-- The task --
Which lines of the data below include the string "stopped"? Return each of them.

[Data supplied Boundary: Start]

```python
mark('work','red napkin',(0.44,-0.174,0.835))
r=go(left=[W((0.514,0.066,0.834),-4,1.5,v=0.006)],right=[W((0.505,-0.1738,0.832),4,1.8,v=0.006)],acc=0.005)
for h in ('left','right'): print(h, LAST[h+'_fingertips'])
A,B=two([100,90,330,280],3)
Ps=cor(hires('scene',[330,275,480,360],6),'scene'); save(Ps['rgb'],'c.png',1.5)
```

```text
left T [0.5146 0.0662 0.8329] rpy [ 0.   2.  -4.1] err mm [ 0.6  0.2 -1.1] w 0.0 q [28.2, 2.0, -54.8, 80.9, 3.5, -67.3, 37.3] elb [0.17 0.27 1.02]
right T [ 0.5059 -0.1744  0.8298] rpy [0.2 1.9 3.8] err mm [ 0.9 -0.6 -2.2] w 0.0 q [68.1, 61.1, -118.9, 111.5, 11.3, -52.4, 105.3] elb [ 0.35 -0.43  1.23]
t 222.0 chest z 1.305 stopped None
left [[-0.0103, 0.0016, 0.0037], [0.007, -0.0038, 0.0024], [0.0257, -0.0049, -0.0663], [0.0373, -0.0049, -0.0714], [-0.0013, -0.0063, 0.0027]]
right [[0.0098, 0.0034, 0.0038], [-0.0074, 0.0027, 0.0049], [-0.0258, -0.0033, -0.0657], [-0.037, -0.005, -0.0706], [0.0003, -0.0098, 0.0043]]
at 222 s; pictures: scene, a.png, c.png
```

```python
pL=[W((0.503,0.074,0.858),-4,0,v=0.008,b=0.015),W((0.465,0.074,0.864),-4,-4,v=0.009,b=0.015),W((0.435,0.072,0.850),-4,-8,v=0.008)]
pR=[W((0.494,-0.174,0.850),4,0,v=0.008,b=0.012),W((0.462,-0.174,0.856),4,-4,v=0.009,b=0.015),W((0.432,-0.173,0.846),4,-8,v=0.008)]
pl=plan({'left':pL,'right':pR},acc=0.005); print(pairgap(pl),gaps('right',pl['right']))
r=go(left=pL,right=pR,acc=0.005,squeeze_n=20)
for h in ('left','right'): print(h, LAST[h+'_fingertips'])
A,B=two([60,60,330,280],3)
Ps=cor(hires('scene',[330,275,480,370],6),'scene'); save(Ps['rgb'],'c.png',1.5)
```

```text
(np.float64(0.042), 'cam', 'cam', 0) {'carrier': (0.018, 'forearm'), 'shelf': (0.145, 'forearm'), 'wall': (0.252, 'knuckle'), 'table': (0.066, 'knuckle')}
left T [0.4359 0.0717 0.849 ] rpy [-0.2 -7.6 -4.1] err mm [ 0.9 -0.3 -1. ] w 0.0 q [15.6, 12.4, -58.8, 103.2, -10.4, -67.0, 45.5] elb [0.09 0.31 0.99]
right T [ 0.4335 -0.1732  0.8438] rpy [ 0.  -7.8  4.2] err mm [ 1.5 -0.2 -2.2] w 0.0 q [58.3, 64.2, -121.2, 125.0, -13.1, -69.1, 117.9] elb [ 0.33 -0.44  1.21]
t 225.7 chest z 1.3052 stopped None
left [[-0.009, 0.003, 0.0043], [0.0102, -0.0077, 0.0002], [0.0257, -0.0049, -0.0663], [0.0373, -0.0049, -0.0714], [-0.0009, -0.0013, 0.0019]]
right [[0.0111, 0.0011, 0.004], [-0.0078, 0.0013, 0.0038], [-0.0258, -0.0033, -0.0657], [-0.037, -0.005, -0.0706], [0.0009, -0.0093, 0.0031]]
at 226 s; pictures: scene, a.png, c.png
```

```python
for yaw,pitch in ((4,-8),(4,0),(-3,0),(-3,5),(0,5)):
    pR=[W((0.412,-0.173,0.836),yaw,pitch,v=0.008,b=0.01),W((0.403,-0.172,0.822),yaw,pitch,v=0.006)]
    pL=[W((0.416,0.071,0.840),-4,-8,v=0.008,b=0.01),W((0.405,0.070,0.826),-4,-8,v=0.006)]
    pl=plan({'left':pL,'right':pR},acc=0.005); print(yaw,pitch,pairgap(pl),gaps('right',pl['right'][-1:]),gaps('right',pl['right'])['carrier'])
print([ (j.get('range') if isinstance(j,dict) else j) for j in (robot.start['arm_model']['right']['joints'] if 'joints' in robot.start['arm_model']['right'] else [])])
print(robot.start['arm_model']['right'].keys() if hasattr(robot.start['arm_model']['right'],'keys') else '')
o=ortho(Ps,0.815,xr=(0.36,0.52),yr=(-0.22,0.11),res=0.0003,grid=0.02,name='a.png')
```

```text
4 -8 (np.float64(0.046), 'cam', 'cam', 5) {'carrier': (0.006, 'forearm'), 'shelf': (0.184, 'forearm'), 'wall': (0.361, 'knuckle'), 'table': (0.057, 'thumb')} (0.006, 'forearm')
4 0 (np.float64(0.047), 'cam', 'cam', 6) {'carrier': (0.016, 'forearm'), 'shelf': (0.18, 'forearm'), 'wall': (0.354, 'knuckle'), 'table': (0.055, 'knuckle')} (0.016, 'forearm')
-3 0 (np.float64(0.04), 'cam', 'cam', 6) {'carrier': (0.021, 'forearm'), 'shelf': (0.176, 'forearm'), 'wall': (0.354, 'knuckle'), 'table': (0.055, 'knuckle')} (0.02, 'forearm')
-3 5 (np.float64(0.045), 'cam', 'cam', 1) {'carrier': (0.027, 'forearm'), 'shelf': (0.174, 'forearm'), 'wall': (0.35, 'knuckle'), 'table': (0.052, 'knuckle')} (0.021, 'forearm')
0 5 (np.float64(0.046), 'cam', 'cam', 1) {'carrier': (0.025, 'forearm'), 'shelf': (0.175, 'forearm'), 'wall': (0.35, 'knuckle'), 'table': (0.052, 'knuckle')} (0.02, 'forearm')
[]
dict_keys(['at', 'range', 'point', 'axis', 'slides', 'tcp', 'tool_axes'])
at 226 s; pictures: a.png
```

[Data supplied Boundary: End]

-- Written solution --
t 222.0 chest z 1.305 stopped None
t 225.7 chest z 1.3052 stopped None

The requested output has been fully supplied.